Tutti noi abbiamo subito, almeno una volta nella vita, qualche disservizio da parte di Poste Italiane o delle banche. Tra lettere giunte in ritardo ed errate informazioni avute in filale è possibile, in alcuni casi, chiedere il risarcimento dei danni.

Dici Poste Italiane e l’idea è di una complessa struttura organizzativa altamente affidabile e seria. In fondo svolge gran parte dei servizi di invio e di ricezione della corrispondenza, a cui si aggiungono la vendita di strumenti finanziari e di gestione dei conti corrente. Gli sportelli di Poste Italiane sono a due passi da casa nostra e spesso preferiamo questa azienda rispetto alle altre poste private, eppure i disservizi sono all’ordine del giorno: fra corrispondenza persa o recapitata con notevole ritardo è possibile incorrere in qualche guaio. Anche le banche non sono da meno se pensiamo a tutte quelle volte in cui, prima di chiedere un prestito, scopriamo di risultare protestati a nostra insaputa. Come se non bastasse può capitare di acquistare qualche servizio bancario e di essere in un certo senso “truffati” a causa delle inesatte informazioni ricevute dal consulente. Ma cosa possiamo fare a riguardo e quali sono i modi per tutelarci? Di seguito faremo una panoramica dei disservizi bancari e postali indicando qualche consiglio su come essere risarciti.

Cosa sono i disservizi bancari e postali

Sinonimo di disservizio è cattivo funzionamento di una certa attività che, nella maggior parte dei casi, riguarda un’impresa pubblica o privata. Quando un’azienda propone ai propri clienti dei servizi, ella deve fare in modo che il suo modo di lavorare sia il più possibile improntato all’efficacia ed all’efficienza, ovverosia riesca a soddisfare prontamente le esigenze dei propri clienti. In riferimento a Poste Italiane, l’impresa deve, ad esempio:

  • recapitare in tempi adeguati la corrispondenza, a maggior ragione se si tratta di raccomandate importanti e telegrammi;
  • garantire una corretta gestione dei dati personali nel momento in cui promuove servizi finanziari (apertura di conti corrente, utilizzo di carte prepagate);
  • informare adeguatamente il cliente sulle condizioni generali riferite ad un determinato prodotto (si pensi al mutuo ed ai tassi di interesse applicati dall’azienda);
  • assicurare la privacy durante lo svolgimento delle attività allo sportello;
  • svolgere un’adeguata attività di controllo, anche mediante sistemi informatici sofisticati, volti a prevenire il furto di dati finanziari in capo ai clienti.

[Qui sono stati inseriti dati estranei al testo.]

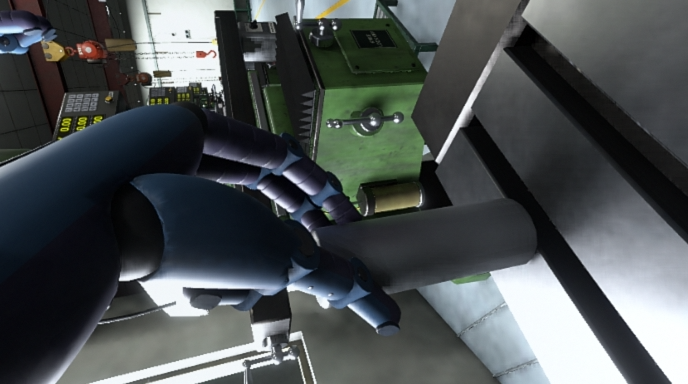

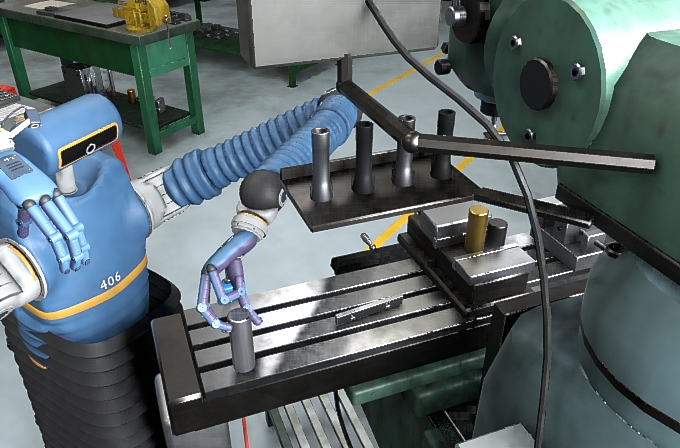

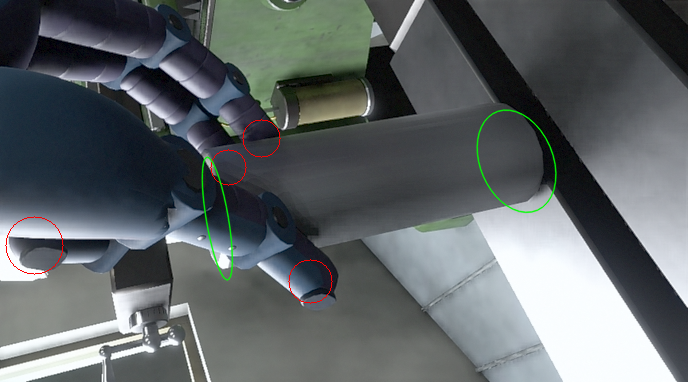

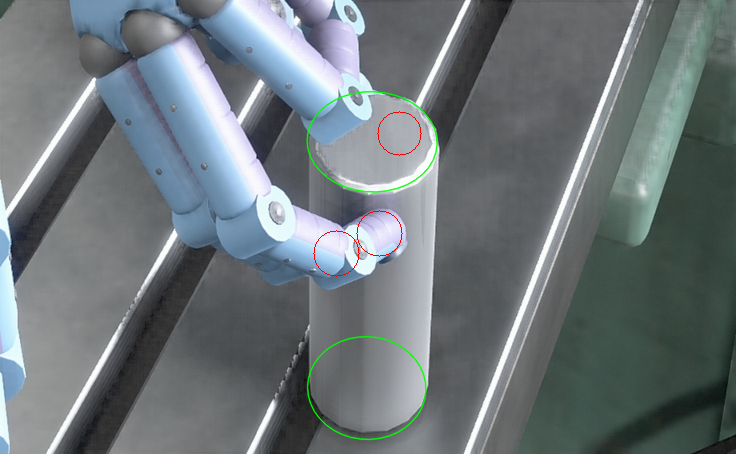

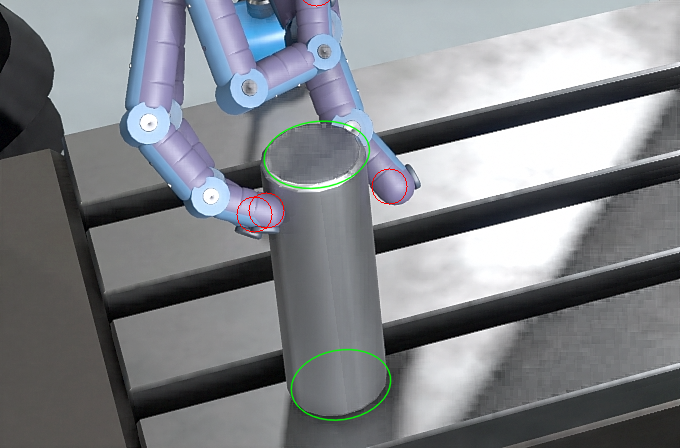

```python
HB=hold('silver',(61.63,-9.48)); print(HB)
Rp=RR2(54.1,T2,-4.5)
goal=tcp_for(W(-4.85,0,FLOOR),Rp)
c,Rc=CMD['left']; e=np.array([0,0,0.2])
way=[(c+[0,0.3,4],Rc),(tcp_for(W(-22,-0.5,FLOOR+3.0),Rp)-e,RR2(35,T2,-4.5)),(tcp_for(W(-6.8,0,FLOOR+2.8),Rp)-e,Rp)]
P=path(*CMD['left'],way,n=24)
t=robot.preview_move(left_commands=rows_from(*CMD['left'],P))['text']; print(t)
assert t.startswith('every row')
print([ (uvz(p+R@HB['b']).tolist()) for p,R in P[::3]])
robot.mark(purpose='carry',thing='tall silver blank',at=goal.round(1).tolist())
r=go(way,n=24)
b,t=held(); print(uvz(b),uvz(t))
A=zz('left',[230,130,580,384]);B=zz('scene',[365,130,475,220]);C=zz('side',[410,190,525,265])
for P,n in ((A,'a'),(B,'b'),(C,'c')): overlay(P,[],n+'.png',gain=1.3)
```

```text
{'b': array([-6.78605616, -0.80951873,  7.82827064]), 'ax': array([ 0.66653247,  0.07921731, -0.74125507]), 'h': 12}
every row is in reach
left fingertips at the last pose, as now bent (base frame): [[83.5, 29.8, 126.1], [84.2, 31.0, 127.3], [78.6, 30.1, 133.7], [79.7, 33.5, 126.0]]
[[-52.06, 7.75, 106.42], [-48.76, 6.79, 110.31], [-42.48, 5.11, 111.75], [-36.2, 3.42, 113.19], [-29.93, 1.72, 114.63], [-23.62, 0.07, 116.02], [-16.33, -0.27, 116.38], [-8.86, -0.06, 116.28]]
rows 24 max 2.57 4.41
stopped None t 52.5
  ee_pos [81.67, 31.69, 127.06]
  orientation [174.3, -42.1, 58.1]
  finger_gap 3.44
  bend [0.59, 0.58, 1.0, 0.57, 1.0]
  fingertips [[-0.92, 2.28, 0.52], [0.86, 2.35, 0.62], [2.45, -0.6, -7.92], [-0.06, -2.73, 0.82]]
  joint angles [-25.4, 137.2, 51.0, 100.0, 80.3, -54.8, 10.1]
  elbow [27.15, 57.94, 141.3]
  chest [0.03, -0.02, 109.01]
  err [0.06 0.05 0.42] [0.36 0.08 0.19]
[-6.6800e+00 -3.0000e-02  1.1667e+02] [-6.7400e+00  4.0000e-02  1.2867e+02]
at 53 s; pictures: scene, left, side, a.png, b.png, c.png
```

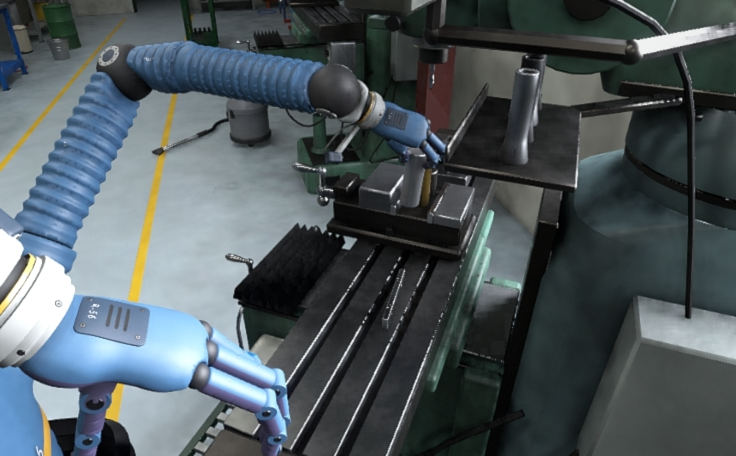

Stesse accortezze sono richieste alle banche che, come tutti sappiamo, devono preventivamente informare il cliente su tutti i termini e le condizioni apposte per un prodotto finanziario. Se Tizio chiede un finanziamento o intende investire i propri risparmi in un fondo pensione, egli deve conoscere fin da subito le modalità con cui il medesimo servizio verrà erogato. Quindi, se Tizio vorrà chiedere un prestito, dovrà conoscere la presenza di eventuali vincoli, i costi di gestione della pratica, i tempi di restituzione, la mora in caso di ritardo nella restituzione delle rate, ecc..
Inoltre tutte le banche hanno l’obbligo di inviare alla Centrale dei Rischi istituita presso la Banca di Italia il nominativo di coloro che non hanno estinto i propri debiti: per procedere, però, è necessario che l’insolvenza abbia una certa rilevanza e che non si tratti di un semplice ritardo.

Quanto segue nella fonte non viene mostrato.